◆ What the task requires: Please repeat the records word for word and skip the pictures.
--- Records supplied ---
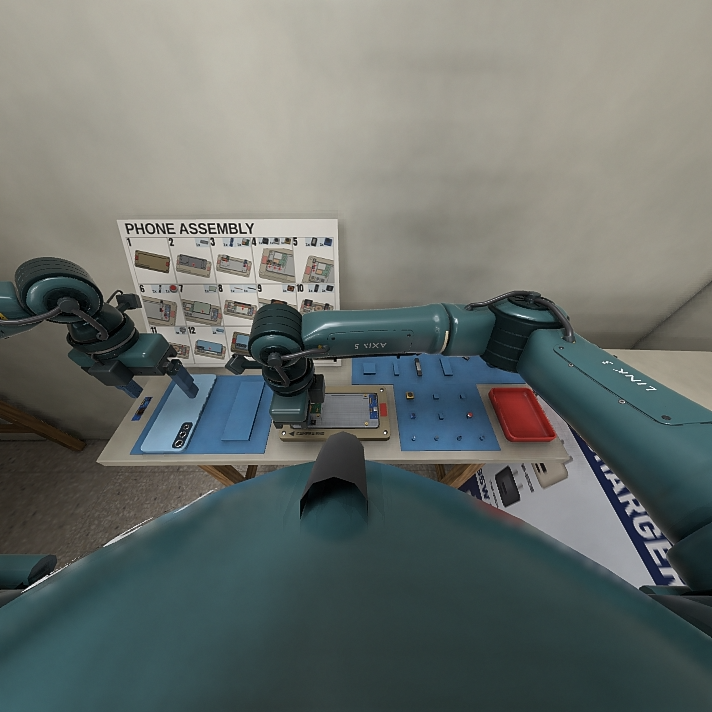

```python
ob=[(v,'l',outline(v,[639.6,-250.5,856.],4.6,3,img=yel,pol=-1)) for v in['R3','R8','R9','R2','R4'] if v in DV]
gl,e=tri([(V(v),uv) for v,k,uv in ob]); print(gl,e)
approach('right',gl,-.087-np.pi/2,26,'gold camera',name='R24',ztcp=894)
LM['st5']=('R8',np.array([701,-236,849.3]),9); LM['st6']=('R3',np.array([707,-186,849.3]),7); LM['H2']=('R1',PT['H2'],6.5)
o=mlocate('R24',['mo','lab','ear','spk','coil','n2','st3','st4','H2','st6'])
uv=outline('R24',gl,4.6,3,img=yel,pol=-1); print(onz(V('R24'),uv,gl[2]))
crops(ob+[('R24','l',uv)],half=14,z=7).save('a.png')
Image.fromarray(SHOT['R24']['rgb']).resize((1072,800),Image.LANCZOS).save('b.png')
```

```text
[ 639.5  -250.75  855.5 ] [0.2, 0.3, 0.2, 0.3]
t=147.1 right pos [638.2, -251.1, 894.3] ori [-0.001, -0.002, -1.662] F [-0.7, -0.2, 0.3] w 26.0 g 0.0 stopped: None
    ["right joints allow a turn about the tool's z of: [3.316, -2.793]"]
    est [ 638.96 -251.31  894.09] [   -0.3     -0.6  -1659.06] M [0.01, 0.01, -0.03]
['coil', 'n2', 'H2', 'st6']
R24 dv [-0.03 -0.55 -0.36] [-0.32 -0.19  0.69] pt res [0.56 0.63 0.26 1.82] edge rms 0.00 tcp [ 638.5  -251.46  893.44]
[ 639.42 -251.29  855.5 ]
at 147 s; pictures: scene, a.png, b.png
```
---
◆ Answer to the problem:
```python
ob=[(v,'l',outline(v,[639.6,-250.5,856.],4.6,3,img=yel,pol=-1)) for v in['R3','R8','R9','R2','R4'] if v in DV]
gl,e=tri([(V(v),uv) for v,k,uv in ob]); print(gl,e)
approach('right',gl,-.087-np.pi/2,26,'gold camera',name='R24',ztcp=894)
LM['st5']=('R8',np.array([701,-236,849.3]),9); LM['st6']=('R3',np.array([707,-186,849.3]),7); LM['H2']=('R1',PT['H2'],6.5)
o=mlocate('R24',['mo','lab','ear','spk','coil','n2','st3','st4','H2','st6'])
uv=outline('R24',gl,4.6,3,img=yel,pol=-1); print(onz(V('R24'),uv,gl[2]))
crops(ob+[('R24','l',uv)],half=14,z=7).save('a.png')
Image.fromarray(SHOT['R24']['rgb']).resize((1072,800),Image.LANCZOS).save('b.png')
```

```text
[ 639.5  -250.75  855.5 ] [0.2, 0.3, 0.2, 0.3]
t=147.1 right pos [638.2, -251.1, 894.3] ori [-0.001, -0.002, -1.662] F [-0.7, -0.2, 0.3] w 26.0 g 0.0 stopped: None
    ["right joints allow a turn about the tool's z of: [3.316, -2.793]"]
    est [ 638.96 -251.31  894.09] [   -0.3     -0.6  -1659.06] M [0.01, 0.01, -0.03]
['coil', 'n2', 'H2', 'st6']
R24 dv [-0.03 -0.55 -0.36] [-0.32 -0.19  0.69] pt res [0.56 0.63 0.26 1.82] edge rms 0.00 tcp [ 638.5  -251.46  893.44]
[ 639.42 -251.29  855.5 ]
at 147 s; pictures: scene, a.png, b.png
```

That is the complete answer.